As we shall see, John MacArthur’s abhorrence of “further revelation” via prophecy and related spiritual gifts derives, not from scripture, but from the frustration of Calvinists under Oliver Cromwell (1599-1658) of watching so many of their members defect to the Quakers, the crazy charismatics of the time. People were falling down, making a lot of noise and encountering Jesus in visions, prophecies, and healings. Sound familiar? Calvinist scholastics responded to this outrage with the Westminster Confession of Faith (WCF)—often now regarded as the gold standard of Calvinist theology.
Despite the charismatic experiences of even some of the authors of the WCF, and especially their founder, John Knox, whose charismatic experiences were abundant and powerful, the dogmatists managed to ram through this narrow, unpopular paragraph in 1646, which, was to be imposed by threat of death on the British Isles—including Catholic Ireland. This curious history is thoroughly documented in a revised PhD dissertation by Garnet H Milne, The Westminster Confession of Faith and the Cessation of Special Revelation (Milton Keynes, UK: Paternoster, 2007). See review in Pneuma 31:2 (2009), 318.
1. … It pleased the Lord, at sundry times, and in divers manners, to reveal Himself, and to declare that His will unto His Church [Heb 1:1] and afterwards for the better preserving and propagating of the truth, and for the more sure establishment and comfort of the Church against the corruption of the flesh, and the malice of Satan and of the world, to commit the same wholly unto writing [Prov22:19-21; Lk1:3; Rom15:4; Mt 4:4]; which makes the Holy Scripture to be most necessary [2Tm 3:15; 2Pt 1:19]; those former ways of God’s revealing His will unto His people [miracles, prophecy] being now ceased [Heb1:1-2]. [Emphasis mine]

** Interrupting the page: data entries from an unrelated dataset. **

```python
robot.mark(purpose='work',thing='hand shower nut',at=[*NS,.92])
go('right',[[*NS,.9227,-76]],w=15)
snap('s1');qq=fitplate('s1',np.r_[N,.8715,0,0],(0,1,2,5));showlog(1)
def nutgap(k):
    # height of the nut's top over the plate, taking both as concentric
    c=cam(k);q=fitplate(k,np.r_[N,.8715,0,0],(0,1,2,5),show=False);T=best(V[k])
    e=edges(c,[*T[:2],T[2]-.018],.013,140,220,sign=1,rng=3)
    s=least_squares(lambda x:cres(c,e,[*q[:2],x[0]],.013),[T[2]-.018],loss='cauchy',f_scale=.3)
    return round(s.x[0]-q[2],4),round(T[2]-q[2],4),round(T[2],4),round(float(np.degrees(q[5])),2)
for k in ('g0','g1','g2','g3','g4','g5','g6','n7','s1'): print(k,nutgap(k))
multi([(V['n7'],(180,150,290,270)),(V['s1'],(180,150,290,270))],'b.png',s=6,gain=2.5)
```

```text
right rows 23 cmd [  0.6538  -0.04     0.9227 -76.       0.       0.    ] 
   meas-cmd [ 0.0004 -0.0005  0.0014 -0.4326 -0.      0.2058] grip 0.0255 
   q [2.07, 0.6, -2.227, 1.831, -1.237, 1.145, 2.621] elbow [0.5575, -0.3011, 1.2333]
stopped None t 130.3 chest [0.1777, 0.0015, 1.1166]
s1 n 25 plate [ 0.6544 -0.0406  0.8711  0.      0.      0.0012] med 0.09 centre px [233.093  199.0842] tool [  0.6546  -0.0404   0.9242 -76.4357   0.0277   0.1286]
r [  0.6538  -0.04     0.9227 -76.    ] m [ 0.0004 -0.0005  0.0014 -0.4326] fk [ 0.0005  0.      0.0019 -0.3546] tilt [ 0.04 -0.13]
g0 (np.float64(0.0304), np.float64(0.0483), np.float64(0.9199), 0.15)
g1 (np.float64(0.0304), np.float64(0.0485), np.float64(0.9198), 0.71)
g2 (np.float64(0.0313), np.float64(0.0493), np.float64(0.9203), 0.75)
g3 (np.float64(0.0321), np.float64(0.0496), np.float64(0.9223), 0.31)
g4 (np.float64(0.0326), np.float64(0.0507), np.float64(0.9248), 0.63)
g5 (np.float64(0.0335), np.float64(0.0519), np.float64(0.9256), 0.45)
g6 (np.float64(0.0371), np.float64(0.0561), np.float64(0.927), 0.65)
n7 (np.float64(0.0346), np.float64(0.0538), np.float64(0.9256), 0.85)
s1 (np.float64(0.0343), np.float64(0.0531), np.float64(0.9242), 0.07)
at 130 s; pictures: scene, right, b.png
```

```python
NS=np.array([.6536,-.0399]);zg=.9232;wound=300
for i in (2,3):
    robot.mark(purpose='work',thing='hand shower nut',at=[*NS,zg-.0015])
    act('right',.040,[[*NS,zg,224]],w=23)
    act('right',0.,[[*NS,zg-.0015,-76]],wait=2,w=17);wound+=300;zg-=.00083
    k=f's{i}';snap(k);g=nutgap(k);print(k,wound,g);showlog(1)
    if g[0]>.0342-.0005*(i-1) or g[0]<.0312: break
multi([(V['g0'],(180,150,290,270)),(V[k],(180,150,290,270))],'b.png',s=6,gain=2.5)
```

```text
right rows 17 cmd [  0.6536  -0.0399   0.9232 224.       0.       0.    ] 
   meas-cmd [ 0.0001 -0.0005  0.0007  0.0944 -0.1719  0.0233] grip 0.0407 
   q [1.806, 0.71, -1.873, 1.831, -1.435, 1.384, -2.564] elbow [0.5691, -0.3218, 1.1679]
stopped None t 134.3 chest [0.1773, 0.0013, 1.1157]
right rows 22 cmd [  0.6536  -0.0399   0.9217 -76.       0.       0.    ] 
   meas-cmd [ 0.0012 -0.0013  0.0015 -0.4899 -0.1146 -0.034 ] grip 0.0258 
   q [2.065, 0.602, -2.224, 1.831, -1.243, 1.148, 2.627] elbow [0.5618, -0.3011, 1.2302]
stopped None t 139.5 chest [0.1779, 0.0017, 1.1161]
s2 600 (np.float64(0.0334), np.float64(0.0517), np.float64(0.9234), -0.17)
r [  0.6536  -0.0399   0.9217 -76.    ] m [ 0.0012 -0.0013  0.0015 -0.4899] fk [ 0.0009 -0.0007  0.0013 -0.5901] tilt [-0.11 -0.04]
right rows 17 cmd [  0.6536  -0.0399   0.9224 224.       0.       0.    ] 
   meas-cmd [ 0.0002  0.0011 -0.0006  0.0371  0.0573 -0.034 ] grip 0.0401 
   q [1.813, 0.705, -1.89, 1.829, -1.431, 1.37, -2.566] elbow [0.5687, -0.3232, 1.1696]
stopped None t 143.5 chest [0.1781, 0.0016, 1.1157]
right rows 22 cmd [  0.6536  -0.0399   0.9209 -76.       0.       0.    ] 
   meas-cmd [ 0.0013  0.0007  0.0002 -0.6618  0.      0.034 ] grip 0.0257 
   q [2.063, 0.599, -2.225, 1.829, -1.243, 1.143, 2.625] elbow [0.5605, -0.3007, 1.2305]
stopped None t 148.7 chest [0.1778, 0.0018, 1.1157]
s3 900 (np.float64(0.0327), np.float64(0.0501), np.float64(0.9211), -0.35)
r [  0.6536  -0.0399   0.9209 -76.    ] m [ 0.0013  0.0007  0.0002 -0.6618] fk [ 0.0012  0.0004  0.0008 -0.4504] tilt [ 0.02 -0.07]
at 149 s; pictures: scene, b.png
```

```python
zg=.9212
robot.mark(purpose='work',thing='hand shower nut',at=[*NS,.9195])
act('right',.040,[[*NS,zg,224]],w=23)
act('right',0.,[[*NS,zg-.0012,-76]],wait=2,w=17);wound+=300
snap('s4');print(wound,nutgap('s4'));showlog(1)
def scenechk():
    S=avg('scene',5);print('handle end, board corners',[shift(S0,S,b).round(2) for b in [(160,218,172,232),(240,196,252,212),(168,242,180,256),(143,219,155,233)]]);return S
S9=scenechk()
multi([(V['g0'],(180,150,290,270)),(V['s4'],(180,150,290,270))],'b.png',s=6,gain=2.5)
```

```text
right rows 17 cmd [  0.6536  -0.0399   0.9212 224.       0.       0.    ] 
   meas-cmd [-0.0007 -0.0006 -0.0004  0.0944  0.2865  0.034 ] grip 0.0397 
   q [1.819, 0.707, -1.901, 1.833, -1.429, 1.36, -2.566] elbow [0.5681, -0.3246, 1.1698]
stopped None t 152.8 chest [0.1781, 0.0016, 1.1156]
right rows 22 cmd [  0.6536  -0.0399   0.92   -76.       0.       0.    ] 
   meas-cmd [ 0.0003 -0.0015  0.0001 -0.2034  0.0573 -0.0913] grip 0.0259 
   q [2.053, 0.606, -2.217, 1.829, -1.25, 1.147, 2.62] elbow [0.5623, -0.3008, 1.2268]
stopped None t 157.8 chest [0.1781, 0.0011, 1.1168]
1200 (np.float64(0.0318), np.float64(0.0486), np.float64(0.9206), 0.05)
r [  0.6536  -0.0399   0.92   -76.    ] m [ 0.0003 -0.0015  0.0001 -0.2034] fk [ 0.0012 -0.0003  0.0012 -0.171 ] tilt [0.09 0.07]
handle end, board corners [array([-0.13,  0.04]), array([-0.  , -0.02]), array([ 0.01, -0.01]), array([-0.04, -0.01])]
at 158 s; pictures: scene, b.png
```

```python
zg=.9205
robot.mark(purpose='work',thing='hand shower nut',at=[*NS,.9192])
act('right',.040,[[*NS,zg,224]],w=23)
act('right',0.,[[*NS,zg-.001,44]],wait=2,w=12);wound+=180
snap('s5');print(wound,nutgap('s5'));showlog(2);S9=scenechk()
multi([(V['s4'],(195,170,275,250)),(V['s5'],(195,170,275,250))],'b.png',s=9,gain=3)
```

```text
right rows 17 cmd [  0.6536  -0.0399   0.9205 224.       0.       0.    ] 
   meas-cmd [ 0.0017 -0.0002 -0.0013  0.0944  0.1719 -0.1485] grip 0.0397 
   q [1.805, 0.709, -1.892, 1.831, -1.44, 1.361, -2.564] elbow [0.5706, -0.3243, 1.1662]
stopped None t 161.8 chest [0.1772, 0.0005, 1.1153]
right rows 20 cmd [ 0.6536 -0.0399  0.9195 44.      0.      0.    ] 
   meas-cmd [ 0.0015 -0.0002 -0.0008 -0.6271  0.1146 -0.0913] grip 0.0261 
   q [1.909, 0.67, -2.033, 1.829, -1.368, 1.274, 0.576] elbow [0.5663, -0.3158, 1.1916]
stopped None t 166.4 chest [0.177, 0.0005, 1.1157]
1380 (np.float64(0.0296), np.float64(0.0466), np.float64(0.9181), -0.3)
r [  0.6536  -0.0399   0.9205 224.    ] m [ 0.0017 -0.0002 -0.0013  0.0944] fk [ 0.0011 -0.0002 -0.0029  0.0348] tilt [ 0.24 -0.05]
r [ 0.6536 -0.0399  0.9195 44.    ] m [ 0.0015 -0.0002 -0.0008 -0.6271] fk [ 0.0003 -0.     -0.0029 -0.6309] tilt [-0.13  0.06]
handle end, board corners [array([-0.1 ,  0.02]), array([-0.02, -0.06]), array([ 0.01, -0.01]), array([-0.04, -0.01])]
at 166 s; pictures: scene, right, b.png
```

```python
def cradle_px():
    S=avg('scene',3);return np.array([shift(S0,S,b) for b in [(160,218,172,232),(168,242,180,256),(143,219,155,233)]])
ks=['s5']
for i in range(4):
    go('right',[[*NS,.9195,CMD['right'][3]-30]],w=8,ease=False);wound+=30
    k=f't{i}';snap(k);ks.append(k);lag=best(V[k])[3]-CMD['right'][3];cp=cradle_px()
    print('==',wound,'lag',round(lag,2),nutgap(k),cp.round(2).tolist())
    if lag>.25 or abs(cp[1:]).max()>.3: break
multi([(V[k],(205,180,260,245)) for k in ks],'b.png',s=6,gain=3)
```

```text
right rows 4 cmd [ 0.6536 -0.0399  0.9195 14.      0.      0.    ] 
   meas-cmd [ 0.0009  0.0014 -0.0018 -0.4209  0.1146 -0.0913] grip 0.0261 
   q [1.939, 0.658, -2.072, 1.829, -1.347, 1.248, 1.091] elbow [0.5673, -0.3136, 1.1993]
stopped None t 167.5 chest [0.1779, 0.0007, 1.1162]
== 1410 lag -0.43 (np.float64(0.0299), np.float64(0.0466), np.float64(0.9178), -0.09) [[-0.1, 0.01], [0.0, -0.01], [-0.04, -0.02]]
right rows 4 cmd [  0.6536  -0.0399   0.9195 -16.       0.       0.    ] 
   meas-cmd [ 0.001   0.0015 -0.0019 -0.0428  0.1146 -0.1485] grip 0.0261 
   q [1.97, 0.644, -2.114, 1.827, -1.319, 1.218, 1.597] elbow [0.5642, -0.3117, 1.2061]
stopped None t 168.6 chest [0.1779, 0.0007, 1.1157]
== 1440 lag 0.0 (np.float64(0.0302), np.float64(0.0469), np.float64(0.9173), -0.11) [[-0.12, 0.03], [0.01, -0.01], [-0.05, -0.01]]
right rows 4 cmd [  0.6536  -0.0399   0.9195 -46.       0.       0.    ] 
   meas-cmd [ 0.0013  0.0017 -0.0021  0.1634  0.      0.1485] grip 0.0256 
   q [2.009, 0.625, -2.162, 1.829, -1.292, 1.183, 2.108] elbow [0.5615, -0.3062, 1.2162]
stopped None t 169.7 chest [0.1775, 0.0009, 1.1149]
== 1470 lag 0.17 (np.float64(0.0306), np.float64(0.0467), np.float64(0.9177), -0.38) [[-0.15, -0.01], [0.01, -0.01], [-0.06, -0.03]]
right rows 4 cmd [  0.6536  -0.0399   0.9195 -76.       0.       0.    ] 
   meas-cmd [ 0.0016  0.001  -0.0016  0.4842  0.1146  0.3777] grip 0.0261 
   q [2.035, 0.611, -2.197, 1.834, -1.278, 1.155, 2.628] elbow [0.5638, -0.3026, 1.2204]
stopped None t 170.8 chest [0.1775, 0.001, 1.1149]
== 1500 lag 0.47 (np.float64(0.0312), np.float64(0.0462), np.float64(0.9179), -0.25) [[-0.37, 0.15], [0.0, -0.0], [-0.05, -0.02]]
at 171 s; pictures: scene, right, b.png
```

When the WCF was presented to Parliament for approval, the suspicious representatives bounced the document back, quite reasonably fearful that this document was asserting itself as a substitute for scripture itself. They demanded that the writers support every claim in the Confession with a clear grounding in the Bible. The writers grudgingly complied, though their exegetical skills fell far short of supporting their elaborate theologizing. If you can make sense of how these scripture verses they added [in brackets] support the dogmatic claims in this paragraph, then you are a far more insightful exegete than I.